Y luego está la relación que establece con infinidad de colaboradores. Palacios entendía la arquitectura como un arte total. "En el Círculo trabajó con ceramistas como Sebastián Aguado y Portillo. Parte de la cerámica interior se ha perdido, especialmente la de la piscina. Pero la cerámica era fundamental en su concepción", recuerda Reina sobre la integración de estas artes menores, que hablaban a las claras de una coherencia estética y cultural.

placeholder Los interiores del Círculo. (Cedida)
Los interiores del Círculo. (Cedida)

Sin embargo, junto a esa dimensión visible existía otra, técnica, menos reconocida. García Muñoz insiste en rescatarla: "Hay una tendencia a fijarse solo en la envolvente. Pero por detrás había una tripa técnicamente muy potente. Estructura, sistemas de calefacción, previsión de higiene. Palacios vive en un momento en que la industria y la técnica son fundamentales".

Sostenibilidad en el siglo XXI

Hoy es fundamental reclamar la vigencia de una construcción que, a pesar del tiempo, sigue prácticamente inalterable. "Es quizá el único gran edificio de Palacios en Madrid que no ha cambiado su uso.

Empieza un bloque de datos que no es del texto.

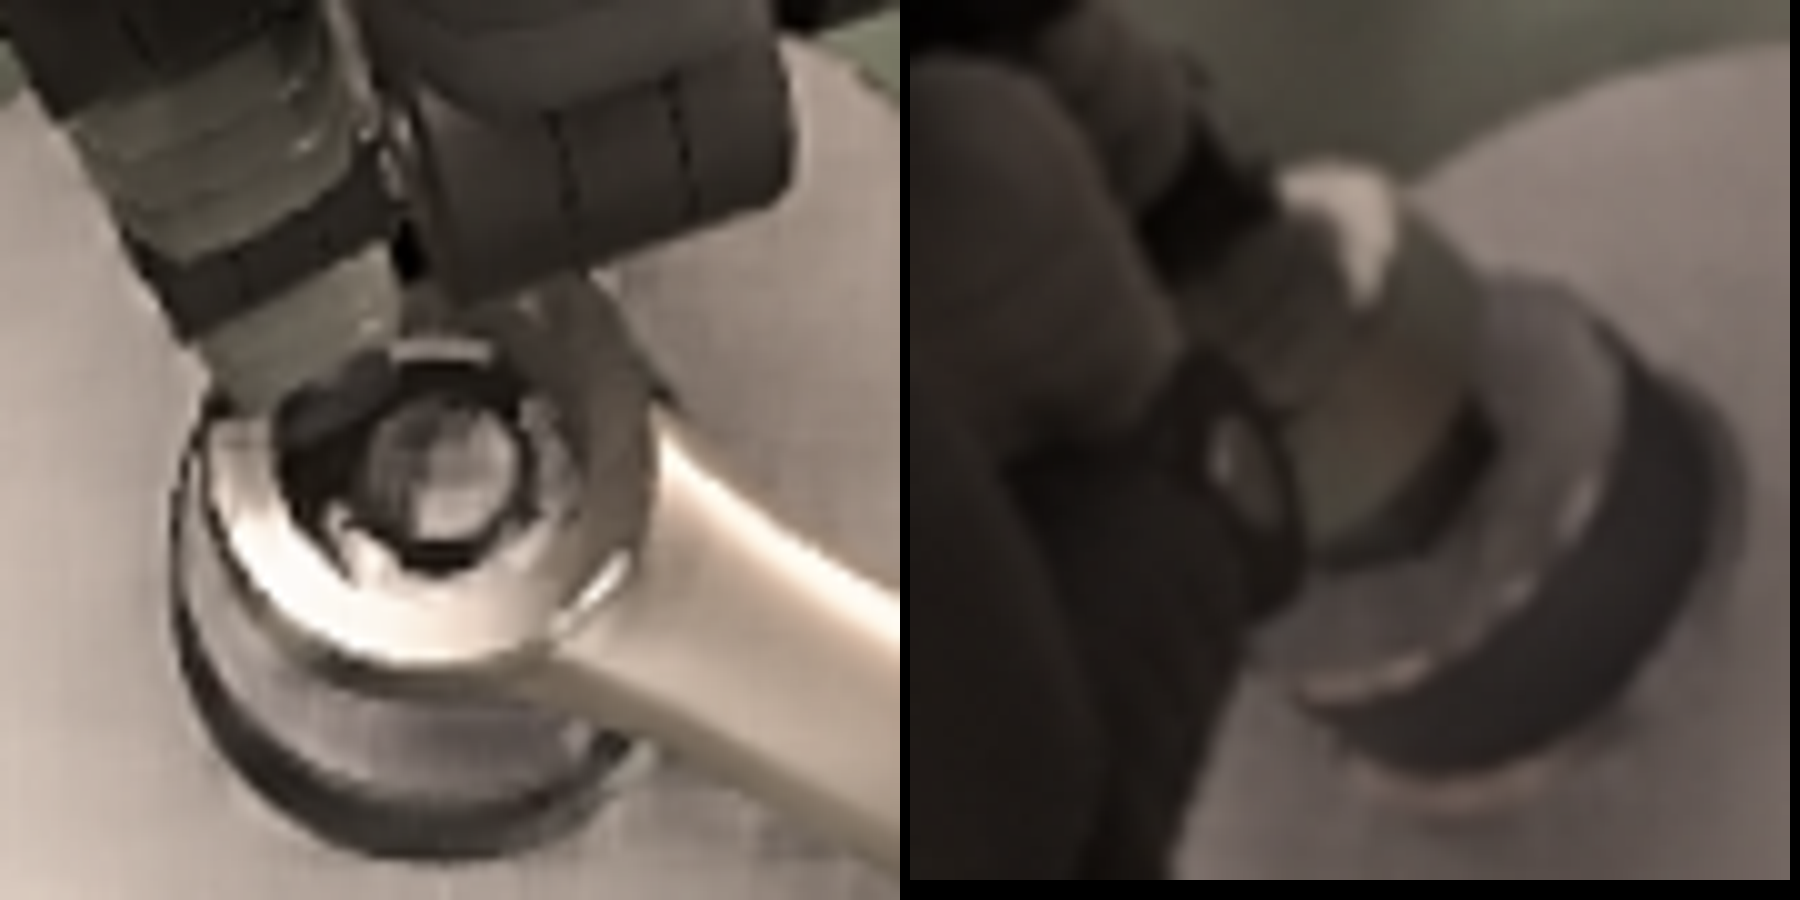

El Palacio de Comunicaciones dejó de serlo, el Banco del Río de la Plata es hoy el Instituto Cervantes, el Hospital de Maudes es sede administrativa", comenta Reina sobre un hecho que considera excepcional.

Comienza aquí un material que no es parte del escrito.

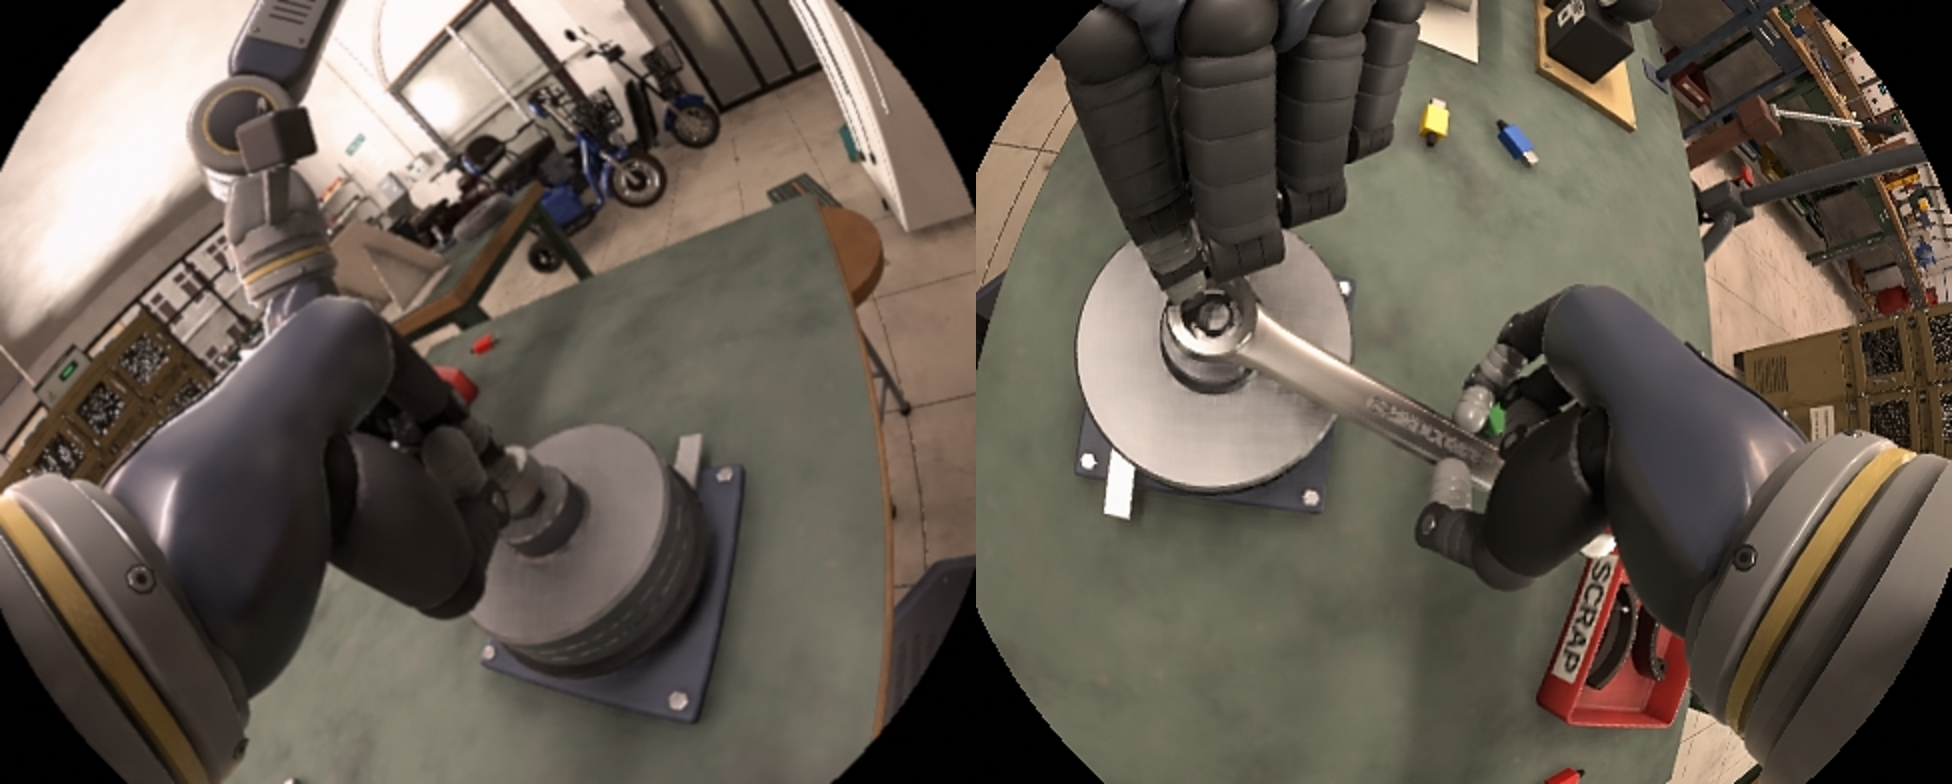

Su presidente, al ser preguntado, incide en el aspecto económico y de conservación. Mantener un edificio de estas características es costoso. "Tenemos unos dos mil socios que aportan 21 euros al mes. El consorcio público cubre alrededor del siete por ciento del presupuesto. En 2021-22 invertimos más de un millón y medio de euros en restauración con recursos propios. Es un Bien de Interés Cultural y requiere una atención constante", matiza de un modelo que combina cuotas, ingresos por actividades culturales, alquiler de espacios y, evidentemente, una parte lucrativa que viene de la restauración y la cafetería que hay en la planta a pie de calle.

El Círculo llega al presente como un símbolo de la modernidad, la cultura y la vida urbana de los madrileños. "Ha ampliado su campo hacia la música, el cine y el pensamiento. Pero mantiene ese espíritu crítico y vanguardista que estaba en su origen", destaca Hernández de una construcción que cien años después sigue siendo determinante en el ecosistema cultural de la ciudad. "La Minerva, instalada en 1966 según el proyecto previsto por Palacios, ha ayudado a esa visión que tenemos de él".

En 1926 se inauguraba oficialmente el edificio del Círculo de Bellas Artes, proyectado por uno de los grandes arquitectos que dio forma al Madrid de finales del siglo XIX y principios del XX, Antonio Palacios. La capital pasaba en esos momentos una etapa de transformación que iba a resultar determinante. La apertura de la Gran Vía se había encargado de romper con lo que se entendía que era el tejido urbano tradicional, introduciendo un nuevo eje comercial, financiero y simbólico. Sin embargo, la ciudad no había comenzado aún a trazar un perfil vertical reconocible, lo que sí estaban haciendo ya otras metrópolis a nivel mundial.